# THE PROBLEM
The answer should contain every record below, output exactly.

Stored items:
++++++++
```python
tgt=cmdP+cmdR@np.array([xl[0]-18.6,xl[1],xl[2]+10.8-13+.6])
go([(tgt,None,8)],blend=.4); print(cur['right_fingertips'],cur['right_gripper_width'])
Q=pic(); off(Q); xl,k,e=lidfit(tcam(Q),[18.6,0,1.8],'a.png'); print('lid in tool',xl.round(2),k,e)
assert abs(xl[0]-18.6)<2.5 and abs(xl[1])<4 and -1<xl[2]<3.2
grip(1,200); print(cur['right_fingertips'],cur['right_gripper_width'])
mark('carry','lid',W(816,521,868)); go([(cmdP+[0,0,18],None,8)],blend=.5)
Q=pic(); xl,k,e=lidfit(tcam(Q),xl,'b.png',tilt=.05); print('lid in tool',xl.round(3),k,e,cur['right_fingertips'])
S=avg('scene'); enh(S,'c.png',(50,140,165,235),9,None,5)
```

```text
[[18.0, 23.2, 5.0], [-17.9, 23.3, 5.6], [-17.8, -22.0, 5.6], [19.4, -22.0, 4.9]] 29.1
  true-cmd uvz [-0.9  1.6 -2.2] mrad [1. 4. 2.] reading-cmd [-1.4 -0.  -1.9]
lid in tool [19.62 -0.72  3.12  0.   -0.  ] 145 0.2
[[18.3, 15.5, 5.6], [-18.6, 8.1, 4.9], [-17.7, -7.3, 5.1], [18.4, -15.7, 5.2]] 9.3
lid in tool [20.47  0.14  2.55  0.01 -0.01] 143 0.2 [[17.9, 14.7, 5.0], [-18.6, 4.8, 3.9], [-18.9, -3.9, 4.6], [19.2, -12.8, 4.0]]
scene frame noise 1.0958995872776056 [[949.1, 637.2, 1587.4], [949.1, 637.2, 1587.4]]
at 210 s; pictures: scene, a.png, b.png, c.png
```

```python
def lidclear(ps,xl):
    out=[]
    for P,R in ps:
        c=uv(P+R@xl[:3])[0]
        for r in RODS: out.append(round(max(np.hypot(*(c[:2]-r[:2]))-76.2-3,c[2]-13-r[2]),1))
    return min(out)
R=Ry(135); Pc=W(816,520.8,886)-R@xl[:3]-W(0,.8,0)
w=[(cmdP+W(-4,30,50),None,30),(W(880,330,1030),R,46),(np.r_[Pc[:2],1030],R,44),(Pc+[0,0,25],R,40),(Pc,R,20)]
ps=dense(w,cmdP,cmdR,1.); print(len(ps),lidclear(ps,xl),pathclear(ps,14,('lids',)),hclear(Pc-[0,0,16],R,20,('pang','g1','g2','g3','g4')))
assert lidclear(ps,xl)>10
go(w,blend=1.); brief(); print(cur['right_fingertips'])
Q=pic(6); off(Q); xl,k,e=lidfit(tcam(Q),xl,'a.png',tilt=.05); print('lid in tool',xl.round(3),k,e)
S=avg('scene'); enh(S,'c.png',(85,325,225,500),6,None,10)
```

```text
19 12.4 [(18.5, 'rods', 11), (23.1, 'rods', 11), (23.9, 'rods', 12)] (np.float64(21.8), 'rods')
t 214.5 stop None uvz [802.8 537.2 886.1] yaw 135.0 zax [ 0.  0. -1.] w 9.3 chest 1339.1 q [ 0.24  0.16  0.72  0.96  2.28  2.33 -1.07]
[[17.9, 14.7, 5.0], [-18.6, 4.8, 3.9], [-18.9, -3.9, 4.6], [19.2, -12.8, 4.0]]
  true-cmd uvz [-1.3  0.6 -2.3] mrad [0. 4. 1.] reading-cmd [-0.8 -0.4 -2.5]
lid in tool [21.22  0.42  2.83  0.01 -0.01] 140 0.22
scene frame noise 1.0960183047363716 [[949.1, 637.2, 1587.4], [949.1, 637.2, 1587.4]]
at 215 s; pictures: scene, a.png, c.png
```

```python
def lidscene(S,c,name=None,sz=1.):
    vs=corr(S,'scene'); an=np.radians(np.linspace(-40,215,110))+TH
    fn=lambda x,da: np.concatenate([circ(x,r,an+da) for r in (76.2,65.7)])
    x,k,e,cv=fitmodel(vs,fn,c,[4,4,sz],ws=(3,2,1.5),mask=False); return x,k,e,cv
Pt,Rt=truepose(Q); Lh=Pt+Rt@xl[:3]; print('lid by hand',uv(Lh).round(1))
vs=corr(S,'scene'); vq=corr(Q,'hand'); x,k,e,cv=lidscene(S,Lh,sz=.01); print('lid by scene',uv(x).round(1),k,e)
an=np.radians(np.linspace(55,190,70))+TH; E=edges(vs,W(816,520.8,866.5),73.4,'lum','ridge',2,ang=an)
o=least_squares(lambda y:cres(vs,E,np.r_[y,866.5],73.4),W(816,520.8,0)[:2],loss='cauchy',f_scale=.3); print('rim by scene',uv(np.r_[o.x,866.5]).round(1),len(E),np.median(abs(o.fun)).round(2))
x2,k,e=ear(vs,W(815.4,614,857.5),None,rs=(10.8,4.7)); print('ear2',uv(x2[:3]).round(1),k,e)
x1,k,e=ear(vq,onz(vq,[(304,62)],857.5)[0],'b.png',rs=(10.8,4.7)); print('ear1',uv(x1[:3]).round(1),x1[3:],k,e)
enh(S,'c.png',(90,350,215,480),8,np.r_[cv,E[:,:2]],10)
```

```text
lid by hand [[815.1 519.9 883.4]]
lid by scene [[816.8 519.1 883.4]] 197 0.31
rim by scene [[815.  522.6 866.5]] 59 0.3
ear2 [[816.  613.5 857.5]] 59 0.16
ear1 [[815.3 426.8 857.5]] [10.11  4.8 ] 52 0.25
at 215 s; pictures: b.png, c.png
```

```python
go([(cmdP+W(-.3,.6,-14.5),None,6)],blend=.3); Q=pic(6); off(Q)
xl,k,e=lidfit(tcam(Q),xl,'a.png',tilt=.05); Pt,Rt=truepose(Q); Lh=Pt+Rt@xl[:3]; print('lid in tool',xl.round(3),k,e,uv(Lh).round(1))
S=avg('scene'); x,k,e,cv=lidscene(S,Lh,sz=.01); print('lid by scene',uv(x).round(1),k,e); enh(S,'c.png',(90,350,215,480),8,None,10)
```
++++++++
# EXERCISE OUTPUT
```python
tgt=cmdP+cmdR@np.array([xl[0]-18.6,xl[1],xl[2]+10.8-13+.6])
go([(tgt,None,8)],blend=.4); print(cur['right_fingertips'],cur['right_gripper_width'])
Q=pic(); off(Q); xl,k,e=lidfit(tcam(Q),[18.6,0,1.8],'a.png'); print('lid in tool',xl.round(2),k,e)
assert abs(xl[0]-18.6)<2.5 and abs(xl[1])<4 and -1<xl[2]<3.2
grip(1,200); print(cur['right_fingertips'],cur['right_gripper_width'])
mark('carry','lid',W(816,521,868)); go([(cmdP+[0,0,18],None,8)],blend=.5)
Q=pic(); xl,k,e=lidfit(tcam(Q),xl,'b.png',tilt=.05); print('lid in tool',xl.round(3),k,e,cur['right_fingertips'])
S=avg('scene'); enh(S,'c.png',(50,140,165,235),9,None,5)
```

```text
[[18.0, 23.2, 5.0], [-17.9, 23.3, 5.6], [-17.8, -22.0, 5.6], [19.4, -22.0, 4.9]] 29.1
  true-cmd uvz [-0.9  1.6 -2.2] mrad [1. 4. 2.] reading-cmd [-1.4 -0.  -1.9]
lid in tool [19.62 -0.72  3.12  0.   -0.  ] 145 0.2
[[18.3, 15.5, 5.6], [-18.6, 8.1, 4.9], [-17.7, -7.3, 5.1], [18.4, -15.7, 5.2]] 9.3
lid in tool [20.47  0.14  2.55  0.01 -0.01] 143 0.2 [[17.9, 14.7, 5.0], [-18.6, 4.8, 3.9], [-18.9, -3.9, 4.6], [19.2, -12.8, 4.0]]
scene frame noise 1.0958995872776056 [[949.1, 637.2, 1587.4], [949.1, 637.2, 1587.4]]
at 210 s; pictures: scene, a.png, b.png, c.png
```

```python
def lidclear(ps,xl):
    out=[]
    for P,R in ps:
        c=uv(P+R@xl[:3])[0]
        for r in RODS: out.append(round(max(np.hypot(*(c[:2]-r[:2]))-76.2-3,c[2]-13-r[2]),1))
    return min(out)
R=Ry(135); Pc=W(816,520.8,886)-R@xl[:3]-W(0,.8,0)
w=[(cmdP+W(-4,30,50),None,30),(W(880,330,1030),R,46),(np.r_[Pc[:2],1030],R,44),(Pc+[0,0,25],R,40),(Pc,R,20)]
ps=dense(w,cmdP,cmdR,1.); print(len(ps),lidclear(ps,xl),pathclear(ps,14,('lids',)),hclear(Pc-[0,0,16],R,20,('pang','g1','g2','g3','g4')))
assert lidclear(ps,xl)>10
go(w,blend=1.); brief(); print(cur['right_fingertips'])
Q=pic(6); off(Q); xl,k,e=lidfit(tcam(Q),xl,'a.png',tilt=.05); print('lid in tool',xl.round(3),k,e)
S=avg('scene'); enh(S,'c.png',(85,325,225,500),6,None,10)
```

```text
19 12.4 [(18.5, 'rods', 11), (23.1, 'rods', 11), (23.9, 'rods', 12)] (np.float64(21.8), 'rods')
t 214.5 stop None uvz [802.8 537.2 886.1] yaw 135.0 zax [ 0.  0. -1.] w 9.3 chest 1339.1 q [ 0.24  0.16  0.72  0.96  2.28  2.33 -1.07]
[[17.9, 14.7, 5.0], [-18.6, 4.8, 3.9], [-18.9, -3.9, 4.6], [19.2, -12.8, 4.0]]
  true-cmd uvz [-1.3  0.6 -2.3] mrad [0. 4. 1.] reading-cmd [-0.8 -0.4 -2.5]
lid in tool [21.22  0.42  2.83  0.01 -0.01] 140 0.22
scene frame noise 1.0960183047363716 [[949.1, 637.2, 1587.4], [949.1, 637.2, 1587.4]]
at 215 s; pictures: scene, a.png, c.png
```

```python
def lidscene(S,c,name=None,sz=1.):
    vs=corr(S,'scene'); an=np.radians(np.linspace(-40,215,110))+TH
    fn=lambda x,da: np.concatenate([circ(x,r,an+da) for r in (76.2,65.7)])
    x,k,e,cv=fitmodel(vs,fn,c,[4,4,sz],ws=(3,2,1.5),mask=False); return x,k,e,cv
Pt,Rt=truepose(Q); Lh=Pt+Rt@xl[:3]; print('lid by hand',uv(Lh).round(1))
vs=corr(S,'scene'); vq=corr(Q,'hand'); x,k,e,cv=lidscene(S,Lh,sz=.01); print('lid by scene',uv(x).round(1),k,e)
an=np.radians(np.linspace(55,190,70))+TH; E=edges(vs,W(816,520.8,866.5),73.4,'lum','ridge',2,ang=an)
o=least_squares(lambda y:cres(vs,E,np.r_[y,866.5],73.4),W(816,520.8,0)[:2],loss='cauchy',f_scale=.3); print('rim by scene',uv(np.r_[o.x,866.5]).round(1),len(E),np.median(abs(o.fun)).round(2))
x2,k,e=ear(vs,W(815.4,614,857.5),None,rs=(10.8,4.7)); print('ear2',uv(x2[:3]).round(1),k,e)
x1,k,e=ear(vq,onz(vq,[(304,62)],857.5)[0],'b.png',rs=(10.8,4.7)); print('ear1',uv(x1[:3]).round(1),x1[3:],k,e)
enh(S,'c.png',(90,350,215,480),8,np.r_[cv,E[:,:2]],10)
```

```text
lid by hand [[815.1 519.9 883.4]]
lid by scene [[816.8 519.1 883.4]] 197 0.31
rim by scene [[815.  522.6 866.5]] 59 0.3
ear2 [[816.  613.5 857.5]] 59 0.16
ear1 [[815.3 426.8 857.5]] [10.11  4.8 ] 52 0.25
at 215 s; pictures: b.png, c.png
```

```python
go([(cmdP+W(-.3,.6,-14.5),None,6)],blend=.3); Q=pic(6); off(Q)
xl,k,e=lidfit(tcam(Q),xl,'a.png',tilt=.05); Pt,Rt=truepose(Q); Lh=Pt+Rt@xl[:3]; print('lid in tool',xl.round(3),k,e,uv(Lh).round(1))
S=avg('scene'); x,k,e,cv=lidscene(S,Lh,sz=.01); print('lid by scene',uv(x).round(1),k,e); enh(S,'c.png',(90,350,215,480),8,None,10)
```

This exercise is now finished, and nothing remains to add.